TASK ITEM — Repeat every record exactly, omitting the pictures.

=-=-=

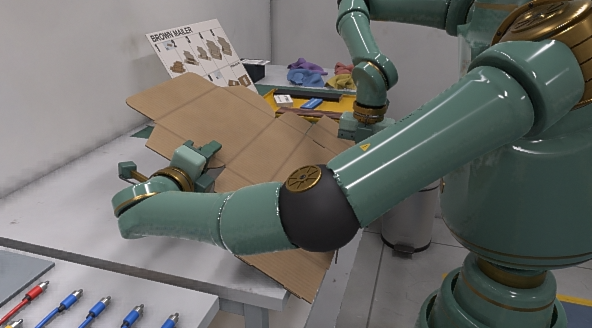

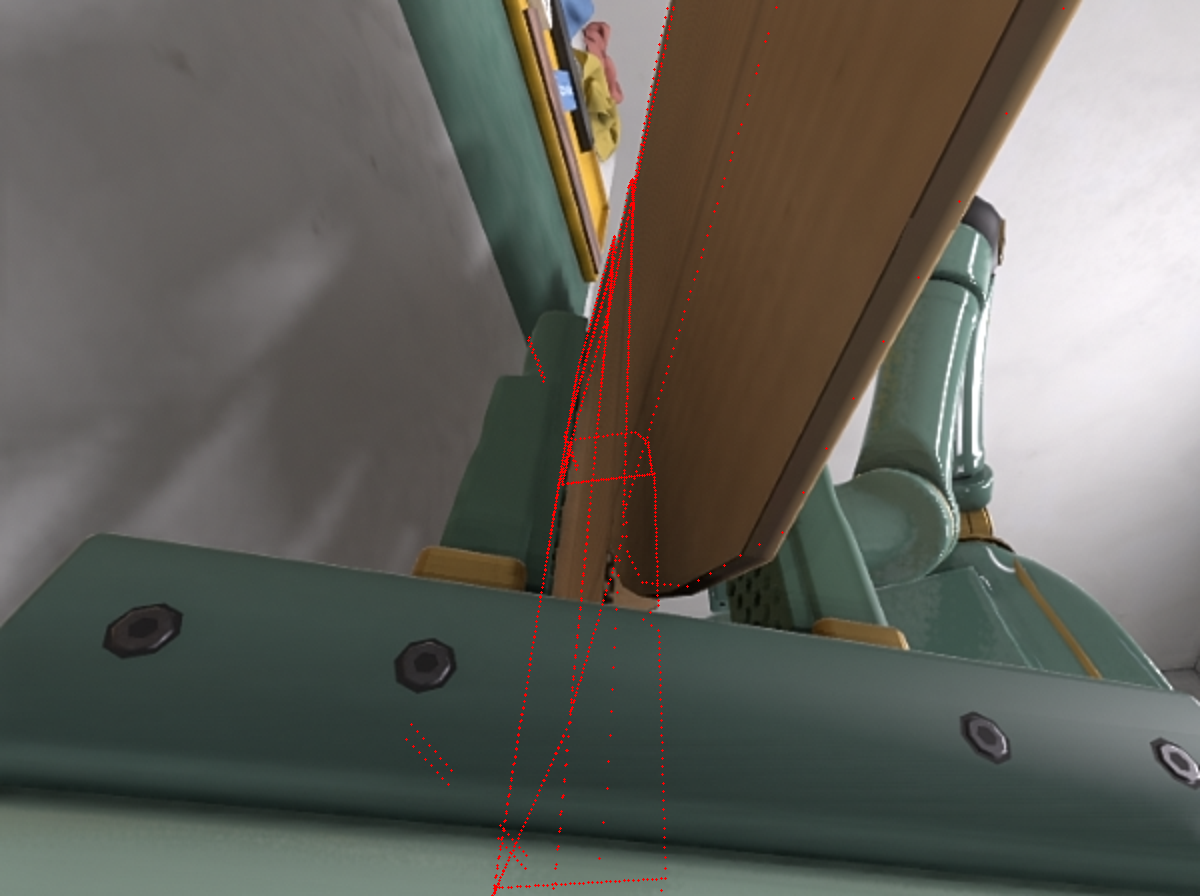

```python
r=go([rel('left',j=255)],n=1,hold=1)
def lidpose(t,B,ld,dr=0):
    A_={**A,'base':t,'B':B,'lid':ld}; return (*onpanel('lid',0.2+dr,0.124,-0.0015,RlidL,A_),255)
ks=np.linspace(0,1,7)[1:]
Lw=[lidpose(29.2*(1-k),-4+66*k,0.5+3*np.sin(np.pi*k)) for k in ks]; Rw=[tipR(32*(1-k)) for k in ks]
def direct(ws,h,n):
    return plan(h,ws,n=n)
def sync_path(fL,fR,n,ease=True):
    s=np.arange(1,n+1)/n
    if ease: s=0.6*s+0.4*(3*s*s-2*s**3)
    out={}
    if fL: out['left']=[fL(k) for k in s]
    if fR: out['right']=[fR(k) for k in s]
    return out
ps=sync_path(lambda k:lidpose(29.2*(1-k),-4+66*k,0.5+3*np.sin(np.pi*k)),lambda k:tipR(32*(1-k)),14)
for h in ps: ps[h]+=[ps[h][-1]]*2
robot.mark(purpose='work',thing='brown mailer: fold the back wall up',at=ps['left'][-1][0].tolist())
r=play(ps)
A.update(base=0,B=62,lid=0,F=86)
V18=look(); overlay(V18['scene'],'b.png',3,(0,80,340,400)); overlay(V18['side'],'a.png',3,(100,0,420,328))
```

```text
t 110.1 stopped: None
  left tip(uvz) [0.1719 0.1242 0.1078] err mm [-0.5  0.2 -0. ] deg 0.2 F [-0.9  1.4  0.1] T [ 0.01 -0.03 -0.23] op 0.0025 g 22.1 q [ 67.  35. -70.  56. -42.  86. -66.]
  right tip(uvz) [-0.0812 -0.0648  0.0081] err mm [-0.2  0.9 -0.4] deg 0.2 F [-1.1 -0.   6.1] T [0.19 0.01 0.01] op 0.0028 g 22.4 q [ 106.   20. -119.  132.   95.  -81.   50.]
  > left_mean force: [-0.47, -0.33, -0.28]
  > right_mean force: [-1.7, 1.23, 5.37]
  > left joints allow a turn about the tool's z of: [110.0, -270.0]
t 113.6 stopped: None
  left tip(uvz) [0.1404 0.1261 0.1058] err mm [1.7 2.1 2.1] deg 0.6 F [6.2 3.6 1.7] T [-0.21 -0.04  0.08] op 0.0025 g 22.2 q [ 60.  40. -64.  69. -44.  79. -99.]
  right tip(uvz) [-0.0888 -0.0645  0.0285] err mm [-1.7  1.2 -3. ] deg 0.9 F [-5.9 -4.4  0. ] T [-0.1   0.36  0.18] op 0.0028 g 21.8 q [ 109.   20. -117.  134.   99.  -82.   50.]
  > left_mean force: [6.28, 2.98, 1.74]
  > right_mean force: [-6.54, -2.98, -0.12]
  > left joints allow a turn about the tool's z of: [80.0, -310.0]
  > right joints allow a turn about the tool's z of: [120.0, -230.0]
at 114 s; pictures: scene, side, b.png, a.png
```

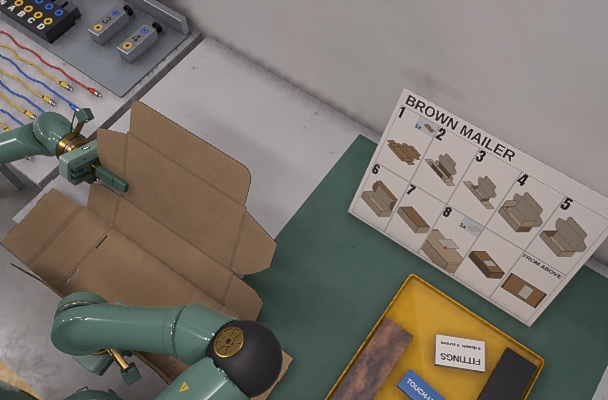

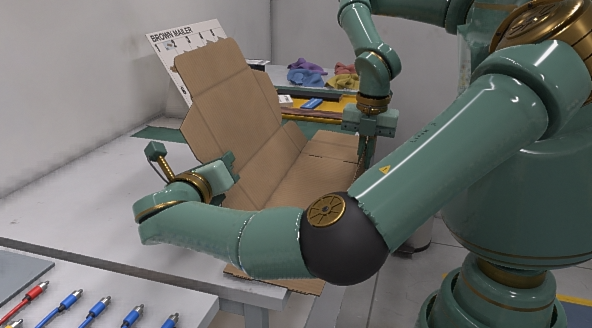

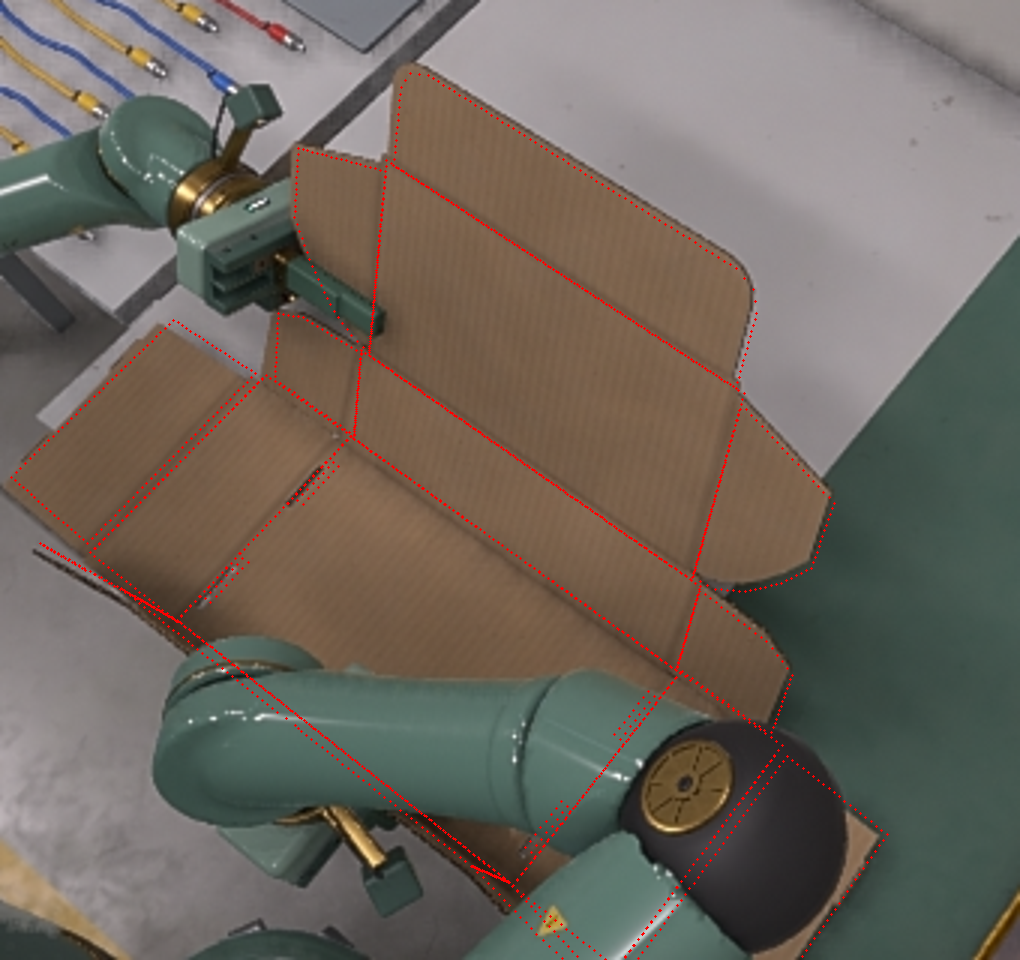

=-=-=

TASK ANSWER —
```python
r=go([rel('left',j=255)],n=1,hold=1)
def lidpose(t,B,ld,dr=0):
    A_={**A,'base':t,'B':B,'lid':ld}; return (*onpanel('lid',0.2+dr,0.124,-0.0015,RlidL,A_),255)
ks=np.linspace(0,1,7)[1:]
Lw=[lidpose(29.2*(1-k),-4+66*k,0.5+3*np.sin(np.pi*k)) for k in ks]; Rw=[tipR(32*(1-k)) for k in ks]
def direct(ws,h,n):
    return plan(h,ws,n=n)
def sync_path(fL,fR,n,ease=True):
    s=np.arange(1,n+1)/n
    if ease: s=0.6*s+0.4*(3*s*s-2*s**3)
    out={}
    if fL: out['left']=[fL(k) for k in s]
    if fR: out['right']=[fR(k) for k in s]
    return out
ps=sync_path(lambda k:lidpose(29.2*(1-k),-4+66*k,0.5+3*np.sin(np.pi*k)),lambda k:tipR(32*(1-k)),14)
for h in ps: ps[h]+=[ps[h][-1]]*2
robot.mark(purpose='work',thing='brown mailer: fold the back wall up',at=ps['left'][-1][0].tolist())
r=play(ps)
A.update(base=0,B=62,lid=0,F=86)
V18=look(); overlay(V18['scene'],'b.png',3,(0,80,340,400)); overlay(V18['side'],'a.png',3,(100,0,420,328))
```

```text
t 110.1 stopped: None
  left tip(uvz) [0.1719 0.1242 0.1078] err mm [-0.5  0.2 -0. ] deg 0.2 F [-0.9  1.4  0.1] T [ 0.01 -0.03 -0.23] op 0.0025 g 22.1 q [ 67.  35. -70.  56. -42.  86. -66.]
  right tip(uvz) [-0.0812 -0.0648  0.0081] err mm [-0.2  0.9 -0.4] deg 0.2 F [-1.1 -0.   6.1] T [0.19 0.01 0.01] op 0.0028 g 22.4 q [ 106.   20. -119.  132.   95.  -81.   50.]
  > left_mean force: [-0.47, -0.33, -0.28]
  > right_mean force: [-1.7, 1.23, 5.37]
  > left joints allow a turn about the tool's z of: [110.0, -270.0]
t 113.6 stopped: None
  left tip(uvz) [0.1404 0.1261 0.1058] err mm [1.7 2.1 2.1] deg 0.6 F [6.2 3.6 1.7] T [-0.21 -0.04  0.08] op 0.0025 g 22.2 q [ 60.  40. -64.  69. -44.  79. -99.]
  right tip(uvz) [-0.0888 -0.0645  0.0285] err mm [-1.7  1.2 -3. ] deg 0.9 F [-5.9 -4.4  0. ] T [-0.1   0.36  0.18] op 0.0028 g 21.8 q [ 109.   20. -117.  134.   99.  -82.   50.]
  > left_mean force: [6.28, 2.98, 1.74]
  > right_mean force: [-6.54, -2.98, -0.12]
  > left joints allow a turn about the tool's z of: [80.0, -310.0]
  > right joints allow a turn about the tool's z of: [120.0, -230.0]
at 114 s; pictures: scene, side, b.png, a.png
```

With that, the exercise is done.